“Lung Ultrasound First” Policy Controls Provider COVID-19 Exposure

May 13, 2020

Adhering to a policy of using lung ultrasound as an initial scan reduced the use of other imaging options.

Using lung ultrasound scans each day to image patients positive for COVID-19 who have acute respiratory failure diminished the need for using other types of imaging, new research found. Using this method helped control viral exposure levels of healthcare staff, as well.

By adopting a policy of ultrasound-first, intensive care unit (ICU) attending physicians in Italy saw fewer patients require transport for the radiology department for CT scans. Keeping these patients in one spot helped limit the risk of transmission for technologists, radiologists, and other healthcare professionals who would have come in contact with these individuals, according to a research team led by Silvia Mongodi, M.D., Ph.D., from the anesthesia and intensive care department at San Matteo Hospital in Pavia.

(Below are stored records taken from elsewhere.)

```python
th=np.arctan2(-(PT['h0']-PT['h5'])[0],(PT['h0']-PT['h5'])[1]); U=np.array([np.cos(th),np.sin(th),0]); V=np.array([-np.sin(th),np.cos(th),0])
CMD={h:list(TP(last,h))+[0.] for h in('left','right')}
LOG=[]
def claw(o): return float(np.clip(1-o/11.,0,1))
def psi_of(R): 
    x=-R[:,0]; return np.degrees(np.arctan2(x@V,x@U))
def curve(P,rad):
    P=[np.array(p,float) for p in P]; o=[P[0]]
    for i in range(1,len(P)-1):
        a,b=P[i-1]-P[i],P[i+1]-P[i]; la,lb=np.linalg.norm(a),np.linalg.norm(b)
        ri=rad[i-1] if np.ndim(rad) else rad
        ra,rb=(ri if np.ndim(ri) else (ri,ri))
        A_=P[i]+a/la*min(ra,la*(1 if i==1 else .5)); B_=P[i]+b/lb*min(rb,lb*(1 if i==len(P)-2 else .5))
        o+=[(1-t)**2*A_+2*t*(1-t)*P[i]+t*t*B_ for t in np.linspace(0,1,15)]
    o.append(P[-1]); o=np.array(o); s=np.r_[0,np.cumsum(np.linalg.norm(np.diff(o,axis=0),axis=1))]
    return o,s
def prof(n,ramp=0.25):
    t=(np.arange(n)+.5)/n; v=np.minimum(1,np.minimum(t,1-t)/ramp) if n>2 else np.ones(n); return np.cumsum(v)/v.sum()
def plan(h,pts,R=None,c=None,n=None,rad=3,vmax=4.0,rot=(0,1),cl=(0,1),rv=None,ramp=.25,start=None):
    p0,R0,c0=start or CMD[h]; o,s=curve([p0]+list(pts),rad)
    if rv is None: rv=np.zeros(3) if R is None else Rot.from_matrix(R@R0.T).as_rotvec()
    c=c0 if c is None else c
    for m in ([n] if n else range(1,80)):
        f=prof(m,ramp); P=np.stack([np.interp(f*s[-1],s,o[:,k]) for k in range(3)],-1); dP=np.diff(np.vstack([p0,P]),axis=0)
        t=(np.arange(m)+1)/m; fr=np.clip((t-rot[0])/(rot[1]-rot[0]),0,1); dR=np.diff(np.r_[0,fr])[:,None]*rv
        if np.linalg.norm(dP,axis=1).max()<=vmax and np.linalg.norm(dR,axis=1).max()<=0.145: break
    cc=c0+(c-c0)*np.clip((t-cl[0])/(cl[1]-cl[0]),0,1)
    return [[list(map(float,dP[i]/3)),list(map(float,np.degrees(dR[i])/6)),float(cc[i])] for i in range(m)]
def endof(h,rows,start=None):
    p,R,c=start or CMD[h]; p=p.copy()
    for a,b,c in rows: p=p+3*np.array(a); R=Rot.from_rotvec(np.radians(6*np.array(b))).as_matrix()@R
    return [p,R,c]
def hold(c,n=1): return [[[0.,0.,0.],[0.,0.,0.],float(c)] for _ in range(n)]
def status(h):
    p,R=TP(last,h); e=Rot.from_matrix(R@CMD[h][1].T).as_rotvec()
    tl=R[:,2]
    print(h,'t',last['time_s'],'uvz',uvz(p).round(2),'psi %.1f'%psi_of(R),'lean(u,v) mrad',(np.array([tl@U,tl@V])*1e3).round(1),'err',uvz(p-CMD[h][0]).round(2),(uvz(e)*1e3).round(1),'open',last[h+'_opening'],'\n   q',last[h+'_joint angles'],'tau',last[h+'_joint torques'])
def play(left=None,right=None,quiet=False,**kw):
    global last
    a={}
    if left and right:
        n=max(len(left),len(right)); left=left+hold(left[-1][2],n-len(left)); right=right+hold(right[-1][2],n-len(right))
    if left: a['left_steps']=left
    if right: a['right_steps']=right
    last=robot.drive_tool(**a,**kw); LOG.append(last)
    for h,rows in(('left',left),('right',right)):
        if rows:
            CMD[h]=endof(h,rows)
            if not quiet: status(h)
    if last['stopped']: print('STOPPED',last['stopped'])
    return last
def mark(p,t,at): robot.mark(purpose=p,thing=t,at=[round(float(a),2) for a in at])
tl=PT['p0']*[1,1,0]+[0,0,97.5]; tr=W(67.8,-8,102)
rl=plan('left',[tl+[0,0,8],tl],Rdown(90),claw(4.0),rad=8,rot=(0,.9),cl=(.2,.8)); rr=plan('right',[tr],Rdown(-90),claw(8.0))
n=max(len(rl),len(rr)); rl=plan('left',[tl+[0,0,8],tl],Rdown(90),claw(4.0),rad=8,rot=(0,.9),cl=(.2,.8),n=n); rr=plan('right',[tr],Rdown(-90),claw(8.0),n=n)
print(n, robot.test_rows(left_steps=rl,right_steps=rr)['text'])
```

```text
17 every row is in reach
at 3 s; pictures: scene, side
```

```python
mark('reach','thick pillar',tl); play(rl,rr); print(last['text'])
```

The team published its study findings in Ultrasound in Medicine & Biology on May 6.

“Lung ultrasound gained a leading position in the last year as an imaging technique for the assessment and management of patients with acute respiratory failure,” Mongodi’s team wrote. “In coronavirus disease 2019, its role may be of further importance because it is performed bedside and may limit chest X-ray and the need for transport to radiology for computed tomography scans.”

According to the study, the hospital ICU already had a policy of using lung ultrasound alongside other imaging modalities to manage acute respiratory failure. Consequently, when the first COVID-19-positive patient entered the ICU on Feb. 21, providers were already primed to use ultrasound for daily management.

The goal of abiding by this existing protocol, the team explained, was three-fold: minimize transport of patients who were COVID-19 positive to the radiology department, reduce the number of beside chest X-rays, and control healthcare provider exposure to the virus. In following the policy, ICU providers completed a 12-area lung ultrasound on each patient with acute respiratory failure, and, if they felt it was warranted, they could order a chest CT or chest X-ray. Any findings helped identify complications, monitor lung aeration, and determine treatment.

To see whether more COVID-19-positive patients still needed more additional imaging, the team compared the number of chest CT and X-rays performed during the height of Italy’s COVID-19 period – Feb. 22 to March 22, during which the ICU reached 100-percent capacity – to the same time period a year earlier. Based on that analysis, the percentage of ICU patients with acute respiratory failure who received at least one chest X-ray or CT was roughly the same for both years, but the median number of chest X-rays dropped from three in 2019 to one in 2020. In addition, the amount of patients who underwent at least one CT fell from 31.8 percent in 2019 to 3.6 percent in 2020.

“Only two COVID-19 patients underwent CT, one twice,” the team wrote. “Similar results are obtained when considering the median number of CT scans per patient and per patient-bed day.”

Overall, the team determined opting to use lung ultrasound as the first imaging option reduced and controlled the movement of COVID-19-positive patients around the hospital. They posited that implementing the same policy elsewhere could potentially reduce the exposure for radiology department personnel, as well as help to minimize the use of personal protective equipment.

“Even in the context where use of conventional chest imaging had already been optimized by the daily practice of [lung ultrasound], a self-imposed [lung ultrasound]-based approach could further reduce the number of conventional exams,” they wrote.